What A Confusing Picture!

The state of the Australian economy at present creates a confusing picture, especially for small/medium business operators. Only days after the Australian Reserve Bank reduced the official interest rate by 0.25% in June to 3.5% to improve economic activity, the Australian Bureau of Statistics released figures which show strong economic performance was achieved in the March quarter which ABS have calculated grew by 1.3% to achieve an annual growth rate of 4.3% - the best performance since the September quarter 2007!

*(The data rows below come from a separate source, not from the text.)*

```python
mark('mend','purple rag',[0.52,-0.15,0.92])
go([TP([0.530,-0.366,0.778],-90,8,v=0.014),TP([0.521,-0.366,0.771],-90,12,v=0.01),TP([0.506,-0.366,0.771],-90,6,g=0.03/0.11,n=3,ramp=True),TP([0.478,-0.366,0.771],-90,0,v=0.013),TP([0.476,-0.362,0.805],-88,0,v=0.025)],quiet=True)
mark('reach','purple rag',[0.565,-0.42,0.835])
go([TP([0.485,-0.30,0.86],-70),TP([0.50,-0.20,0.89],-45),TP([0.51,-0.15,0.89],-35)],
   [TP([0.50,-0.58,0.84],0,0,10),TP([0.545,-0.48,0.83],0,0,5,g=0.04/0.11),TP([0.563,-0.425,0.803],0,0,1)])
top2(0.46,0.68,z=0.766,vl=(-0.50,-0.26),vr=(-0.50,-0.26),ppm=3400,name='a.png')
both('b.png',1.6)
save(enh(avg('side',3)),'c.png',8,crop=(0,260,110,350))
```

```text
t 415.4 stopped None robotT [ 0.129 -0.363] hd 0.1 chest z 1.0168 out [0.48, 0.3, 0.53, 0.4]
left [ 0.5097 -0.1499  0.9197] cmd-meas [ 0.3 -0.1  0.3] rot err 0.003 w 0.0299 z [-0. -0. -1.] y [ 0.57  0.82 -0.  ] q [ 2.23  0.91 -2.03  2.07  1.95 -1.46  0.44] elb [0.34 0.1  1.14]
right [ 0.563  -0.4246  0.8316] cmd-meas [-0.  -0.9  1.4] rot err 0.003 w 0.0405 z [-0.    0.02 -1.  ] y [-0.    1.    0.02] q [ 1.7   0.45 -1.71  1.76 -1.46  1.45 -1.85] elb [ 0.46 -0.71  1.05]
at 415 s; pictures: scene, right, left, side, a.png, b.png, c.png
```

The annual growth figures have been driven by strong economic performance in the Northern Territory, Western Australia and Queensland. Annual growth figures are as follows:

  • Northern Territory 16.9%
  • Western Australia 14.5%
  • Queensland 7.5%.

The other states have shown significantly less growth:

  • ACT 3%
  • Victoria 2.7%
  • South Australia 2.3%
  • NSW 1.9%
  • Tasmania -0.8%.
The financial report indicated that household consumption was up by 1.6% in the March quarter primarily because of extra spending on food, clothing, health services and recreational activities (such as gym memberships and movie tickets). There has been an expectation that the Reserve Bank would announce further interest rate cuts in July/August however, the pace of these cuts may now be restrained because of this reported positive economic activity. It is of great interest whether this strong activity will continue in the June quarter although many small/medium enterprise operators would say it is not. Globally, immense problems still remain in Europe, particularly in Greece and Spain. The Spanish Prime Minister stated recently that "Spain can no longer raise money on global markets or roll over their sovereign bonds". 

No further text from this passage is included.